いきなり超低減は非現実的 脱ホルムズで石油元売りが語る本音

ホルムズ海峡を通過し、伊勢湾シーバースに到着した原油タンカー「出光丸」=名古屋港で2026年5月25日、本社ヘリから西村剛撮影

 中東情勢の悪化により再認識させられたのが、原油の輸入を中東に依存し過ぎている日本の危うさだ。

 政府内では、輸入先の多角化に向けた議論がされ始めた。

 だが、石油元売りのトップは警鐘を鳴らす。

 「エネルギー安全保障の確立や安定調達には、相応のコストがかかる」

 出光興産の酒井則明社長が語った本音とは。【聞き手・山口智】

 <9割を超える中東依存度の背景に迫り、今後の展望を考えます> ・脱ホルムズの行方 「油をくれ」だけで進まなかった交渉の切り札 ・田中角栄氏の95歳元秘書官が語る中東依存の理由

こんなこと起こらないと思った

 ――中東情勢が悪化してから、どのように対応したのでしょうか。

 ◆ホルムズ海峡の事実上の封鎖は、イランにとって自分たちの首を絞めることになります。

 こんなことは起こらないと思っていました。でも、本当に起こってしまったんです。

 ――ホルムズ海峡を通ることなく輸入できた原油の量は、6月分だと2025年の毎月の平均と比べて約8割に上りました。

 ◆春先には、このような状態まで持ってこられる確証を得ていませんでした。現在は一定程度、安心感を持っています。

 米国にはシェールオイルがあり、ホルムズ海峡を通らずに輸入した原油の中では、かなり調達できています。

 原油には、産地によって比重や硫黄分の違いがあります。性質に合わせて精製する必要があります。

 国内の製油所は中東産の仕様になっているので、全く違う産地の原油をそのまま精製するのは難しいですね。

 このため、各地の原油を混ぜて、できるだけ中東産を処理していた時と同じような性質に近づけているんです。

 それでも製油所を稼働させて支障が出ていないか、今も検証しています。答えは出ていません。

調達先の多角化、簡単ではない

 ――ホルムズ海峡の事実上の封鎖を受けて、原油の中東依存度の高さが注目されました。

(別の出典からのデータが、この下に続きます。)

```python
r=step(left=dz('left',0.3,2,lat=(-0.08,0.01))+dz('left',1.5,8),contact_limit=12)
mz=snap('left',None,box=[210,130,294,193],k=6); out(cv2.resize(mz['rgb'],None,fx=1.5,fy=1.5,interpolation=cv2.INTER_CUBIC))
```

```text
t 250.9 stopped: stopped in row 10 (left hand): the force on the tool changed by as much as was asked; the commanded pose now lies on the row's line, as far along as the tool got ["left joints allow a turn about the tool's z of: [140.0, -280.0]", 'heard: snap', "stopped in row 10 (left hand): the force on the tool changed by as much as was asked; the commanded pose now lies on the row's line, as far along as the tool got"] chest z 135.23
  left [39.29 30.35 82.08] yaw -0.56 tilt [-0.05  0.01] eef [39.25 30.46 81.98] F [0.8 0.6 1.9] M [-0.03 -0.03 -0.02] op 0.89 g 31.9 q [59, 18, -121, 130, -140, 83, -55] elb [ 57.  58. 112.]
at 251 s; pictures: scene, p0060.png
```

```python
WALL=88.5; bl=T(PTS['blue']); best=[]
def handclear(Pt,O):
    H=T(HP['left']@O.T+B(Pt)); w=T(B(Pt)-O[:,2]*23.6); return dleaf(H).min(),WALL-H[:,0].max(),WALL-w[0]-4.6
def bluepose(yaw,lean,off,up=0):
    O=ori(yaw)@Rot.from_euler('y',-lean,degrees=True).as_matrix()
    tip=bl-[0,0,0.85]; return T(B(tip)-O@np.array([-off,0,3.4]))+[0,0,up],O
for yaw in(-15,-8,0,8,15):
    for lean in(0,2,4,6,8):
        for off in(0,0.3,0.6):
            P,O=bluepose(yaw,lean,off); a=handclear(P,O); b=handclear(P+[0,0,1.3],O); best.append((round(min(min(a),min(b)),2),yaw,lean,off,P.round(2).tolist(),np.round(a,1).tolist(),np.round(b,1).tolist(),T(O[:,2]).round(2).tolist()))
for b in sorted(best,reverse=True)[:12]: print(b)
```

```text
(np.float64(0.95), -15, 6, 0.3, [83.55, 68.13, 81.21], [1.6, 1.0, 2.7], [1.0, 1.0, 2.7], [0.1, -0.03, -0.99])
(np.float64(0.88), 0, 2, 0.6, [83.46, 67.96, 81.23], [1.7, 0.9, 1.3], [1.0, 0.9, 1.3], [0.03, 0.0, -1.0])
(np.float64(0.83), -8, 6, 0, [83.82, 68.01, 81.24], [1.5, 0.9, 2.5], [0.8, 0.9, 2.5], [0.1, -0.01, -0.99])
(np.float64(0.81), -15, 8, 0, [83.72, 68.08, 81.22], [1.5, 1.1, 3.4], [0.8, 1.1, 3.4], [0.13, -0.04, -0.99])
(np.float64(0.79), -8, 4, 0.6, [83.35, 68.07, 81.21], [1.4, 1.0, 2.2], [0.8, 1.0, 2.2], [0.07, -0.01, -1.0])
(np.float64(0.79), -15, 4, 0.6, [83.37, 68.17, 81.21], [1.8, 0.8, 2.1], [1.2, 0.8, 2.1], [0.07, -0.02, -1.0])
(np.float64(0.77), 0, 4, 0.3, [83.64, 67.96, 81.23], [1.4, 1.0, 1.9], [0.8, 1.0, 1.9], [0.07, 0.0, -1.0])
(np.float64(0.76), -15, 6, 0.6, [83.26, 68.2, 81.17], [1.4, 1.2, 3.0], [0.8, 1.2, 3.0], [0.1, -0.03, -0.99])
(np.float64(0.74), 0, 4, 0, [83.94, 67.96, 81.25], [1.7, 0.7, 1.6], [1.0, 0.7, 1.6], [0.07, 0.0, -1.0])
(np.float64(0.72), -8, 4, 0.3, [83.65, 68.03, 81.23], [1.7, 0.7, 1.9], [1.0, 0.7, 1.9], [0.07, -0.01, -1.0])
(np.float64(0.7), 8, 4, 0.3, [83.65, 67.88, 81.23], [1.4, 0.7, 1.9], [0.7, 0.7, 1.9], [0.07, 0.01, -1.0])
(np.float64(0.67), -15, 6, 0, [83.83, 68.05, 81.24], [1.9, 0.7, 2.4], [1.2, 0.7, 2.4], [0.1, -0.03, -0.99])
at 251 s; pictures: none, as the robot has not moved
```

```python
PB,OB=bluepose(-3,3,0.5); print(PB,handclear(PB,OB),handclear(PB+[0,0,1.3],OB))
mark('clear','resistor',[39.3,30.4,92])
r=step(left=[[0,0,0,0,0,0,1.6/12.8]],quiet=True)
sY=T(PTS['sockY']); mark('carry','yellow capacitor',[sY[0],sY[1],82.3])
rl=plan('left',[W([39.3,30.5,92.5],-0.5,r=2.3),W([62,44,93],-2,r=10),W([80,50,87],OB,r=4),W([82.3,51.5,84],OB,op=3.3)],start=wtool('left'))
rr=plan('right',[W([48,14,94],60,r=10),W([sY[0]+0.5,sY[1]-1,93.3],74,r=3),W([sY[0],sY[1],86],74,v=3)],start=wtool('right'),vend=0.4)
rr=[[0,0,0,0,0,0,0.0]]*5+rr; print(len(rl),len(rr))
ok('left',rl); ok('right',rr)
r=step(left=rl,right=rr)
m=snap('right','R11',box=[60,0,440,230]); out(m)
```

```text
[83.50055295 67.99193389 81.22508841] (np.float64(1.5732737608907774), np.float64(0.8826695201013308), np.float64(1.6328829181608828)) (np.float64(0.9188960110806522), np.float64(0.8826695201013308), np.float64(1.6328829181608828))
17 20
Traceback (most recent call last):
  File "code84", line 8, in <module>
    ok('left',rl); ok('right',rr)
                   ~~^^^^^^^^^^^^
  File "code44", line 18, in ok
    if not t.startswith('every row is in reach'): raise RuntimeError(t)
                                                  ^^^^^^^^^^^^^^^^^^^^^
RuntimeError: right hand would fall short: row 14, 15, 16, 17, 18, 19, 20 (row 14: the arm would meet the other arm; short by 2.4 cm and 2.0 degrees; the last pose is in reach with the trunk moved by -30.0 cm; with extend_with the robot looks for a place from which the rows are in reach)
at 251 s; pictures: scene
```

 ◆中東依存度について、もう一度、中東情勢が悪化する前の状態で良いのか検証する必要があります。

 ですが、もし調達先を多角化するとしても、簡単な話ではありません。

 中東産の原油の割合を一定程度減らして、新しい国の原油に切り替えていくとしましょう。

 日本が中東の産油国と長年かけて築いてきたように、良好な関係をしっかり作らなければ、安定的な調達の保証は得られません。